Acórdão nº 52424651320218217000 Tribunal de Justiça do Estado do Rio Grande do Sul, Primeira Câmara Criminal, 27-01-2022

Data de Julgamento27 Janeiro 2022
Tribunal de OrigemTribunal de Justiça do RS
Classe processualHabeas Corpus
Número do processo52424651320218217000
Tipo de documentoAcórdão
ÓrgãoPrimeira Câmara Criminal

PODER JUDICIÁRIO

Documento:20001549128
Poder Judiciário
Tribunal de Justiça do Estado do Rio Grande do Sul

1ª Câmara Criminal

Avenida Borges de Medeiros, 1565 - Porto Alegre/RS - CEP 90110-906

Habeas Corpus (Câmara) Nº 5242465-13.2021.8.21.7000/RS

TIPO DE AÇÃO: Crimes de Tráfico Ilícito e Uso Indevido de Drogas (Lei 11.343/06)

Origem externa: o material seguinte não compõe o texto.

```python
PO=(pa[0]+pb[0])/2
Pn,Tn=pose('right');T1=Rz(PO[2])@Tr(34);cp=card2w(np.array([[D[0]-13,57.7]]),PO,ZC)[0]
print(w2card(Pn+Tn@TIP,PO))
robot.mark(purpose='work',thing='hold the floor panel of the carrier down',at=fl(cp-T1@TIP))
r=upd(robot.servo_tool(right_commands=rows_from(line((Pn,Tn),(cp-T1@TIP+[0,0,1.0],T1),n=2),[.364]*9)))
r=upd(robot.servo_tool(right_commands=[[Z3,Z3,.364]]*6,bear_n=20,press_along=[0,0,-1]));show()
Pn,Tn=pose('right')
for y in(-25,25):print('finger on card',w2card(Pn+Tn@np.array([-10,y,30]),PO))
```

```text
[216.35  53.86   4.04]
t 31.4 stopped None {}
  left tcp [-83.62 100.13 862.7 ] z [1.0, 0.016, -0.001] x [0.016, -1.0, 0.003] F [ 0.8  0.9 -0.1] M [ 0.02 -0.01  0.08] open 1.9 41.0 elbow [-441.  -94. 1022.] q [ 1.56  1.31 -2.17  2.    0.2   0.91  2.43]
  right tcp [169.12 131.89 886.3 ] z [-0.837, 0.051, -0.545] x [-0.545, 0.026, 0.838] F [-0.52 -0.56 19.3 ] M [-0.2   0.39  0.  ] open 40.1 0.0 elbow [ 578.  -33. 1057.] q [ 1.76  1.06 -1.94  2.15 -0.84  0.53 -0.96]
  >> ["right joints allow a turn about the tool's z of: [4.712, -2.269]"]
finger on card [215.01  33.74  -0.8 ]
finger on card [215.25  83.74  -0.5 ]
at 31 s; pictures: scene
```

RELATOR: Desembargador HONORIO GONCALVES DA SILVA NETO

PACIENTE/IMPETRANTE: JUNIOR MELLO

IMPETRADO: JUÍZO DA VARA CRIMINAL DA COMARCA DE ALEGRETE

RELATÓRIO

Trata-se de habeas corpus com pedido liminar impetrado em prol de JUNIOR MELLO, preso preventivamente, acusado da prática do delito de tráfico de drogas.

Alega, em síntese, constrangimento ilegal em decorrência da ausência dos requisitos da prisão preventiva. Refere que a decisão que decretou a medida não trouxe fundamento concreto apto a justificar-lhe a necessidade. Menciona condições pessoais favoráveis do paciente, apontando ser primário e ostentar residência fixa e trabalho lícito. Sustenta a possibilidade de aplicação de medidas cautelares diversas. Ao final, requer a concessão da ordem para que seja o paciente posto em liberdade.

Indeferida a liminar e dispensadas as informações, manifestou-se o Ministério Público pela denegação da ordem.

VOTO

Anoto por primeiro, revelar-se anódina, no caso presente, discussão atinente à decretação de ofício da prisão cautelar, pois colhe-se que a autoridade policial representou pela conversão da prisão em flagrante em preventiva (Evento 1 - INQ1, fl. 29).

Registro, por segundo, que a prisão processual não produz afronta ao regramento constitucional - onde encontra recepção -, tampouco constitui cumprimento antecipado de pena, porquanto guarda estrita relação com a cautelar necessidade de recolhimento do agente, como forma de garantir a ordem pública, viabilizar o regular desenvolvimento do processo ou assegurar cumprimento de eventual condenação. E não traz qualquer ofensa ao princípio da presunção da inocência, mormente ante o disposto no art. 312 do Código de Processo Penal cuja essência – proteção da sociedade – constitui objetivo preponderante no Estado Democrático.

E a questão atinente ao envolvimento ou não do paciente com os crimes que lhe foram imputados não é passível de exame na via estreita do habeas corpus, de sumária cognição.

Quanto ao mais, colhe-se que agentes policiais, deslocando-se pela BR 290, avistaram o veículo GM/Montana e por ter este placas de Sapiranga/RS, local conhecido pela remessa de drogas, decidiram abordar o veículo conduzido pelo paciente. Realizada revista veicular, apreenderam 1.050 gramas de cocaína, 16.474 gramas de maconha e a importância de R$420,00.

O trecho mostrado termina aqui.